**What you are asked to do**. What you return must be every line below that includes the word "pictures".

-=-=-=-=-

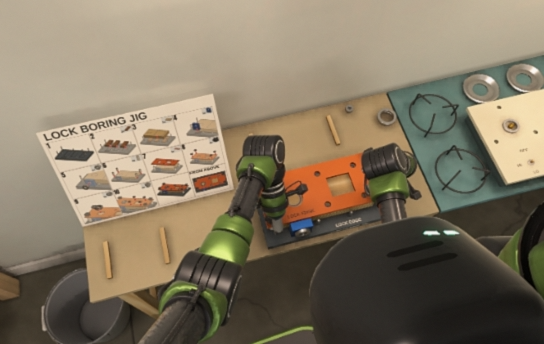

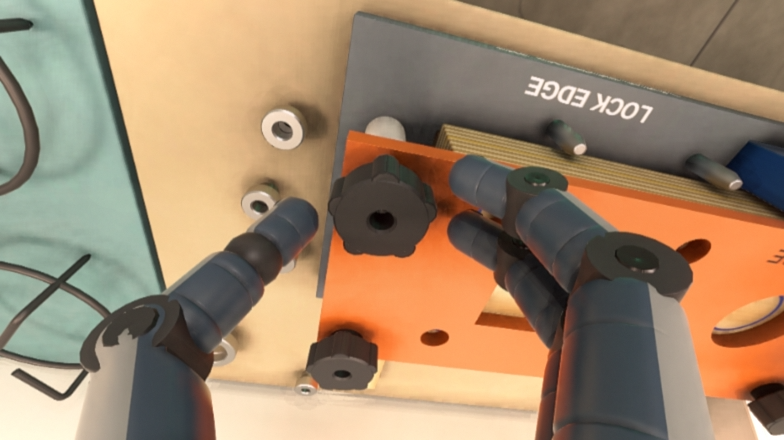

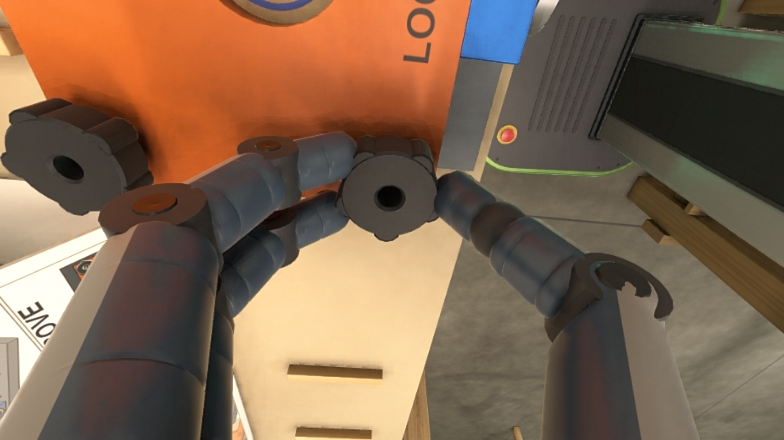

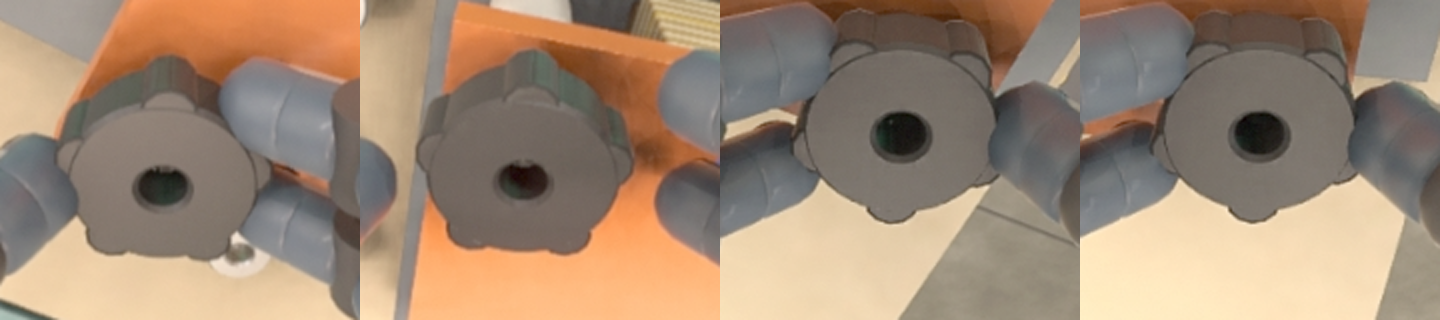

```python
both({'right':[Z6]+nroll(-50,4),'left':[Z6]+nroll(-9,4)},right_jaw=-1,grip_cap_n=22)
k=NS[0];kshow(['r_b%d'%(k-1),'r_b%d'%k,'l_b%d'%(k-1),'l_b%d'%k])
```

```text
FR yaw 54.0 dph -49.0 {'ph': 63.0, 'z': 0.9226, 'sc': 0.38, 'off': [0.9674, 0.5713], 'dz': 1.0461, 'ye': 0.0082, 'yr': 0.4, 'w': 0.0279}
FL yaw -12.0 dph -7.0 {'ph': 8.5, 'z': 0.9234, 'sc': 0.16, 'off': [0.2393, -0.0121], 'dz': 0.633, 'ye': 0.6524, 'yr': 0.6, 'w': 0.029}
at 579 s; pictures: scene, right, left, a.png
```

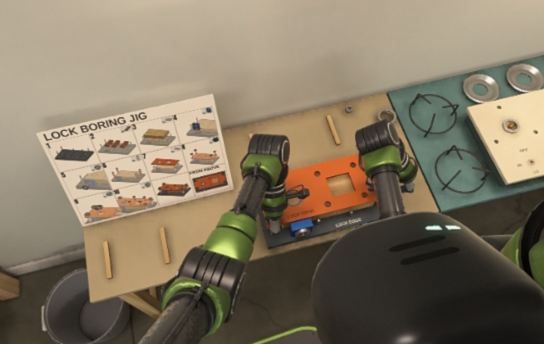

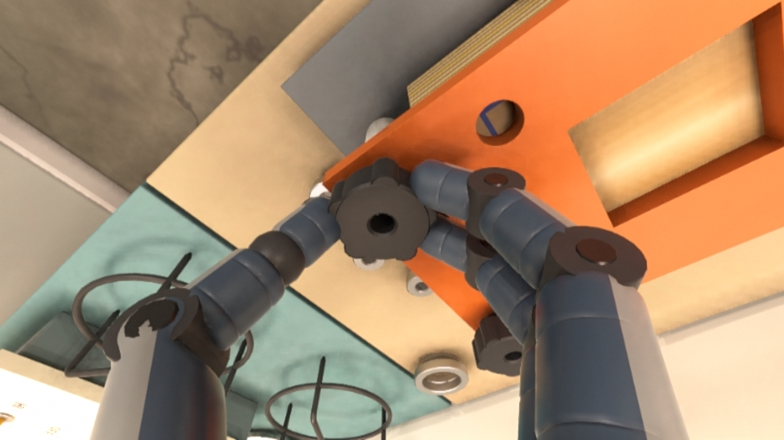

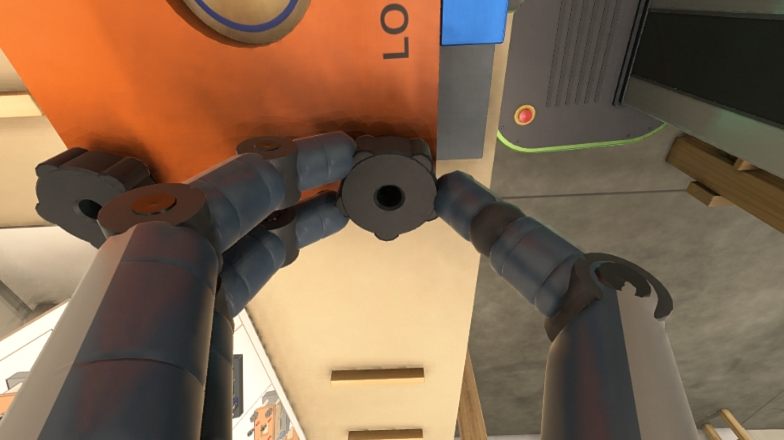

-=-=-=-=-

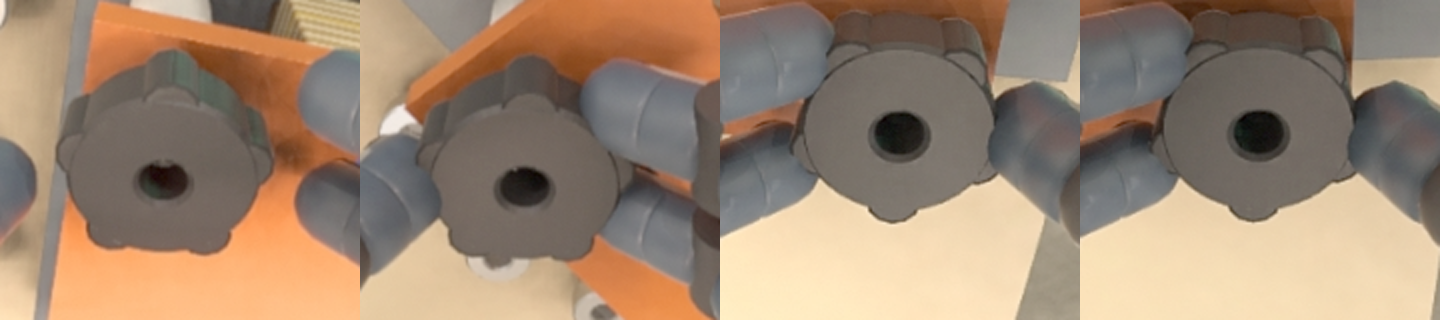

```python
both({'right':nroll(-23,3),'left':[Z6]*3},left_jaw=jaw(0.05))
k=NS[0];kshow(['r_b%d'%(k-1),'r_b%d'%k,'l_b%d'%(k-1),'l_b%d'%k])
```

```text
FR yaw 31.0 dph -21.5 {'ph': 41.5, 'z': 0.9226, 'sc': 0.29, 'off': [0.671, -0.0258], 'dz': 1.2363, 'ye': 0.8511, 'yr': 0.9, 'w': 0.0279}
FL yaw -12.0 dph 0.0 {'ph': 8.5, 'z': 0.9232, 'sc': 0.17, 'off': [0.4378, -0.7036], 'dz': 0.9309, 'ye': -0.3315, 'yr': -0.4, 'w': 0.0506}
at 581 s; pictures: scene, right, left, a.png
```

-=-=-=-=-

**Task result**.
at 579 s; pictures: scene, right, left, a.png
at 581 s; pictures: scene, right, left, a.png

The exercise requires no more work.